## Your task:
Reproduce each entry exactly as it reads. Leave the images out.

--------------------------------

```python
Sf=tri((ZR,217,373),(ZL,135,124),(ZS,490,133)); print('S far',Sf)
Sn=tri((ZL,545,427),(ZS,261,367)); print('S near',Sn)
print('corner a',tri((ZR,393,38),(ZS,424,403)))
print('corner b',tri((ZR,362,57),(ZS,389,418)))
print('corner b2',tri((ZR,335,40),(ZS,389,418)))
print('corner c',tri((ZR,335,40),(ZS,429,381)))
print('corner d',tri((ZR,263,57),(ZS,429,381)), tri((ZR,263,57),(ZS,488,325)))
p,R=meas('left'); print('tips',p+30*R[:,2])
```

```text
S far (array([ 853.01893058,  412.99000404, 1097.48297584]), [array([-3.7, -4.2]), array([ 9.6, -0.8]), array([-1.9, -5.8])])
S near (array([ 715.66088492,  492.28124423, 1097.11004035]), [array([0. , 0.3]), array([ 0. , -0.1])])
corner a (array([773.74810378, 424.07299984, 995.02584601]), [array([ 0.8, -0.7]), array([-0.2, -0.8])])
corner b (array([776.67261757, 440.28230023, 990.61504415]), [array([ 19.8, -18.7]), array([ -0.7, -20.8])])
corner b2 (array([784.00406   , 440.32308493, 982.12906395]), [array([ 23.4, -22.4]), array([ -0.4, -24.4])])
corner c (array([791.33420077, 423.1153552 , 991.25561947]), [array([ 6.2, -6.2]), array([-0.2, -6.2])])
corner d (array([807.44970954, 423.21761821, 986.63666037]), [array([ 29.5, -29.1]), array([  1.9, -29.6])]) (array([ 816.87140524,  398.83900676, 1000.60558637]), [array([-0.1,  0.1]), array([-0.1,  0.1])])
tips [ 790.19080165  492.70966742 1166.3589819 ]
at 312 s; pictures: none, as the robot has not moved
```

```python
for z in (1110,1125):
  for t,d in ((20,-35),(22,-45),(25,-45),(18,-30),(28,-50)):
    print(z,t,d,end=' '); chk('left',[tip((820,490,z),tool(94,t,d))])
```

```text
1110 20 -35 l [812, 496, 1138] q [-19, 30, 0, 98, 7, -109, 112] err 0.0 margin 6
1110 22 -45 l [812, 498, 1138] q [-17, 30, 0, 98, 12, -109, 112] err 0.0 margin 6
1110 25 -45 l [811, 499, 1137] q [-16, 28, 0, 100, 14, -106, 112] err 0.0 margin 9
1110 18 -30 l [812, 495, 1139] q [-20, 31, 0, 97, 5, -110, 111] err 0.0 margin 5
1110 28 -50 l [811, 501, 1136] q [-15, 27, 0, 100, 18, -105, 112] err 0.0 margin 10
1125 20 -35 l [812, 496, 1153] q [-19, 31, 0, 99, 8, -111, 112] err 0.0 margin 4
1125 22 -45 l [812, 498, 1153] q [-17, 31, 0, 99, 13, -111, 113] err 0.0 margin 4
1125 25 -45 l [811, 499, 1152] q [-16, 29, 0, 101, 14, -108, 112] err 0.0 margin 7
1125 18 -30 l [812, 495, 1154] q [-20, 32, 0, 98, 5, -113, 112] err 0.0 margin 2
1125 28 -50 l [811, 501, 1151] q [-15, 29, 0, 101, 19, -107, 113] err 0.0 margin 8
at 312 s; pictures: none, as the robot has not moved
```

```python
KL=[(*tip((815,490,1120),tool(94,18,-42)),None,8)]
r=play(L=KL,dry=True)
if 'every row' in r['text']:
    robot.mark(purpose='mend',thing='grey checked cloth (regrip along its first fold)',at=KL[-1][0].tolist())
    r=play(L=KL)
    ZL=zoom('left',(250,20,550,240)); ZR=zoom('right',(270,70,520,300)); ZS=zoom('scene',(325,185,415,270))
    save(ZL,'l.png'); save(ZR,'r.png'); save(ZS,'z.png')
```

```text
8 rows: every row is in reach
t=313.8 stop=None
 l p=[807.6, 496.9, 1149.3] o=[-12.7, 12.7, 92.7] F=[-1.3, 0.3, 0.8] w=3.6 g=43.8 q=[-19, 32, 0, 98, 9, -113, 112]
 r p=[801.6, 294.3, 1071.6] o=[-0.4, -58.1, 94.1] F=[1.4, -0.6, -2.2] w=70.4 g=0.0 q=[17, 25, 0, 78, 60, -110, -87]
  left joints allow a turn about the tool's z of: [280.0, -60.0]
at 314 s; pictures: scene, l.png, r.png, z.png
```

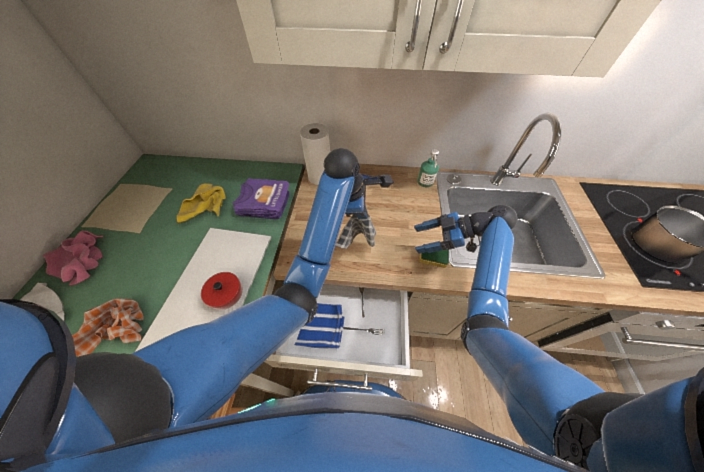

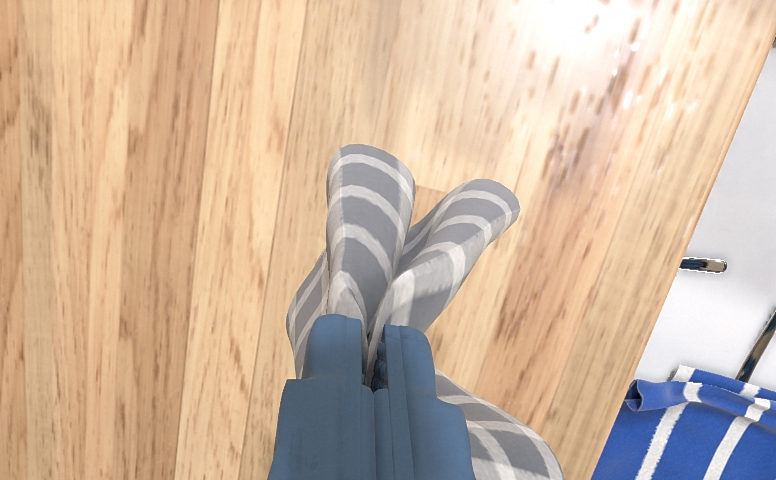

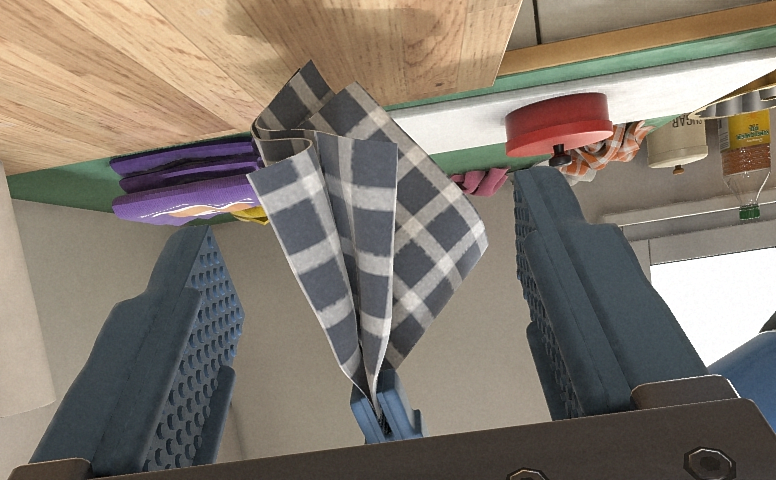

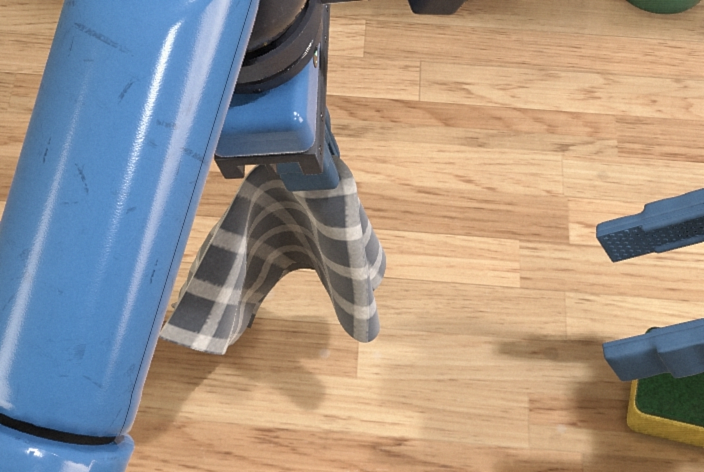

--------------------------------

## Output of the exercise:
```python
Sf=tri((ZR,217,373),(ZL,135,124),(ZS,490,133)); print('S far',Sf)
Sn=tri((ZL,545,427),(ZS,261,367)); print('S near',Sn)
print('corner a',tri((ZR,393,38),(ZS,424,403)))
print('corner b',tri((ZR,362,57),(ZS,389,418)))
print('corner b2',tri((ZR,335,40),(ZS,389,418)))
print('corner c',tri((ZR,335,40),(ZS,429,381)))
print('corner d',tri((ZR,263,57),(ZS,429,381)), tri((ZR,263,57),(ZS,488,325)))
p,R=meas('left'); print('tips',p+30*R[:,2])
```

```text
S far (array([ 853.01893058,  412.99000404, 1097.48297584]), [array([-3.7, -4.2]), array([ 9.6, -0.8]), array([-1.9, -5.8])])
S near (array([ 715.66088492,  492.28124423, 1097.11004035]), [array([0. , 0.3]), array([ 0. , -0.1])])
corner a (array([773.74810378, 424.07299984, 995.02584601]), [array([ 0.8, -0.7]), array([-0.2, -0.8])])
corner b (array([776.67261757, 440.28230023, 990.61504415]), [array([ 19.8, -18.7]), array([ -0.7, -20.8])])
corner b2 (array([784.00406   , 440.32308493, 982.12906395]), [array([ 23.4, -22.4]), array([ -0.4, -24.4])])
corner c (array([791.33420077, 423.1153552 , 991.25561947]), [array([ 6.2, -6.2]), array([-0.2, -6.2])])
corner d (array([807.44970954, 423.21761821, 986.63666037]), [array([ 29.5, -29.1]), array([  1.9, -29.6])]) (array([ 816.87140524,  398.83900676, 1000.60558637]), [array([-0.1,  0.1]), array([-0.1,  0.1])])
tips [ 790.19080165  492.70966742 1166.3589819 ]
at 312 s; pictures: none, as the robot has not moved
```

```python
for z in (1110,1125):
  for t,d in ((20,-35),(22,-45),(25,-45),(18,-30),(28,-50)):
    print(z,t,d,end=' '); chk('left',[tip((820,490,z),tool(94,t,d))])
```

```text
1110 20 -35 l [812, 496, 1138] q [-19, 30, 0, 98, 7, -109, 112] err 0.0 margin 6
1110 22 -45 l [812, 498, 1138] q [-17, 30, 0, 98, 12, -109, 112] err 0.0 margin 6
1110 25 -45 l [811, 499, 1137] q [-16, 28, 0, 100, 14, -106, 112] err 0.0 margin 9
1110 18 -30 l [812, 495, 1139] q [-20, 31, 0, 97, 5, -110, 111] err 0.0 margin 5
1110 28 -50 l [811, 501, 1136] q [-15, 27, 0, 100, 18, -105, 112] err 0.0 margin 10
1125 20 -35 l [812, 496, 1153] q [-19, 31, 0, 99, 8, -111, 112] err 0.0 margin 4
1125 22 -45 l [812, 498, 1153] q [-17, 31, 0, 99, 13, -111, 113] err 0.0 margin 4
1125 25 -45 l [811, 499, 1152] q [-16, 29, 0, 101, 14, -108, 112] err 0.0 margin 7
1125 18 -30 l [812, 495, 1154] q [-20, 32, 0, 98, 5, -113, 112] err 0.0 margin 2
1125 28 -50 l [811, 501, 1151] q [-15, 29, 0, 101, 19, -107, 113] err 0.0 margin 8
at 312 s; pictures: none, as the robot has not moved
```

```python
KL=[(*tip((815,490,1120),tool(94,18,-42)),None,8)]
r=play(L=KL,dry=True)
if 'every row' in r['text']:
    robot.mark(purpose='mend',thing='grey checked cloth (regrip along its first fold)',at=KL[-1][0].tolist())
    r=play(L=KL)
    ZL=zoom('left',(250,20,550,240)); ZR=zoom('right',(270,70,520,300)); ZS=zoom('scene',(325,185,415,270))
    save(ZL,'l.png'); save(ZR,'r.png'); save(ZS,'z.png')
```

```text
8 rows: every row is in reach
t=313.8 stop=None
 l p=[807.6, 496.9, 1149.3] o=[-12.7, 12.7, 92.7] F=[-1.3, 0.3, 0.8] w=3.6 g=43.8 q=[-19, 32, 0, 98, 9, -113, 112]
 r p=[801.6, 294.3, 1071.6] o=[-0.4, -58.1, 94.1] F=[1.4, -0.6, -2.2] w=70.4 g=0.0 q=[17, 25, 0, 78, 60, -110, -87]
  left joints allow a turn about the tool's z of: [280.0, -60.0]
at 314 s; pictures: scene, l.png, r.png, z.png
```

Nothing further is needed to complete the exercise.